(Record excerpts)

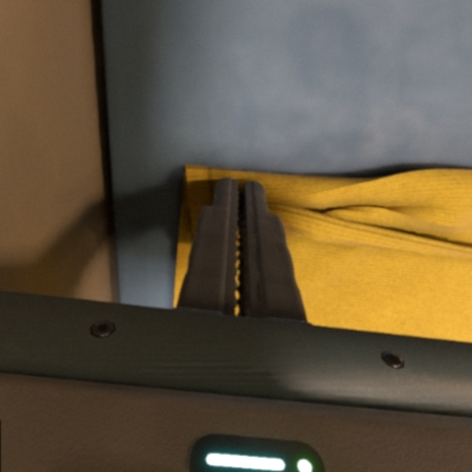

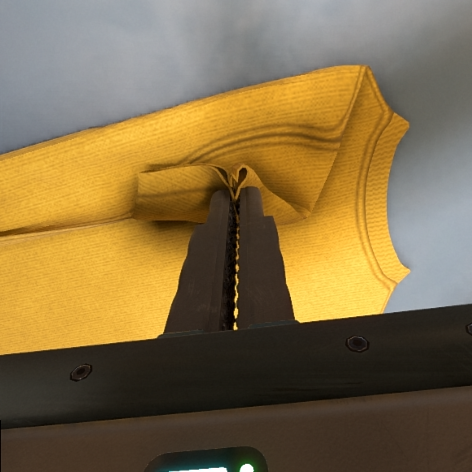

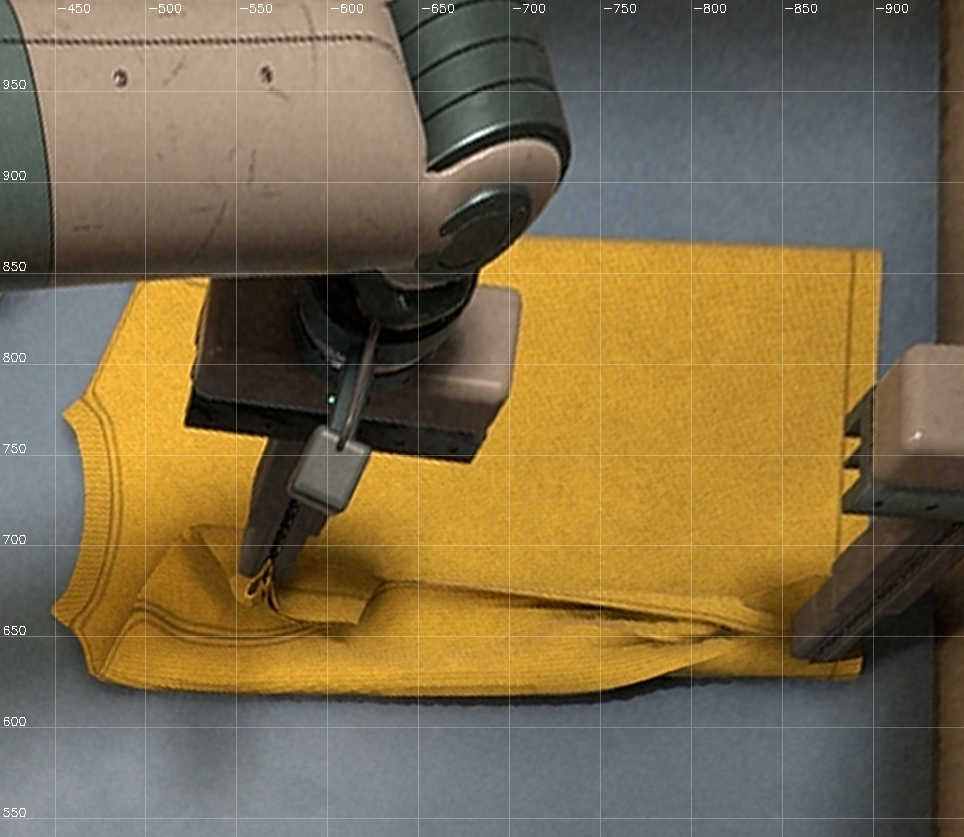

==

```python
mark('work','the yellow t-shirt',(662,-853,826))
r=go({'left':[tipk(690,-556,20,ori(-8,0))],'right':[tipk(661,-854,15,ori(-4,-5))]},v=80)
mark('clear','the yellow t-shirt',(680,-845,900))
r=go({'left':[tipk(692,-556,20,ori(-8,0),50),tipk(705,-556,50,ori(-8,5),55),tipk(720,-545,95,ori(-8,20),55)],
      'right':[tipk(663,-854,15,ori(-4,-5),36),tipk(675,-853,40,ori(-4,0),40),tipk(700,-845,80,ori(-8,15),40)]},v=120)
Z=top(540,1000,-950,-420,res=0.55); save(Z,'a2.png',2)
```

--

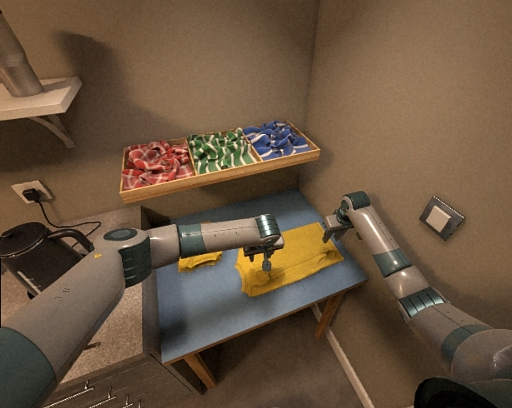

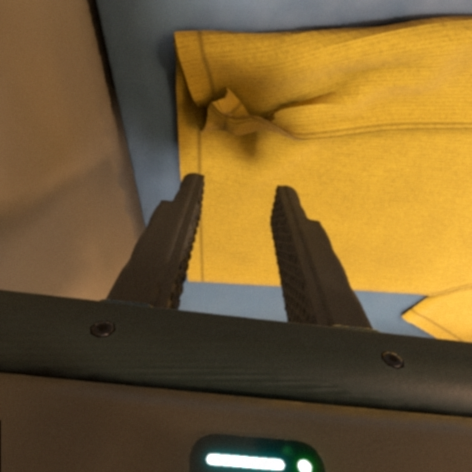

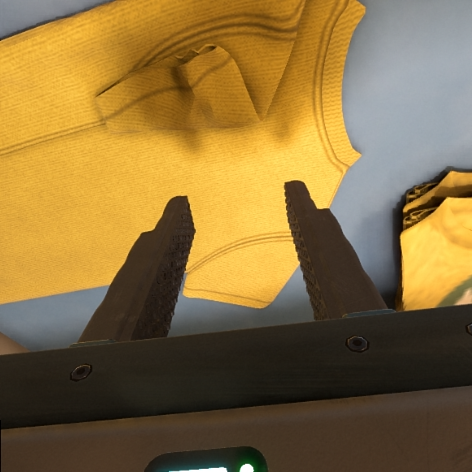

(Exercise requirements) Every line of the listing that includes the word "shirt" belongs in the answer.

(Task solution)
mark('work','the yellow t-shirt',(662,-853,826))
mark('clear','the yellow t-shirt',(680,-845,900))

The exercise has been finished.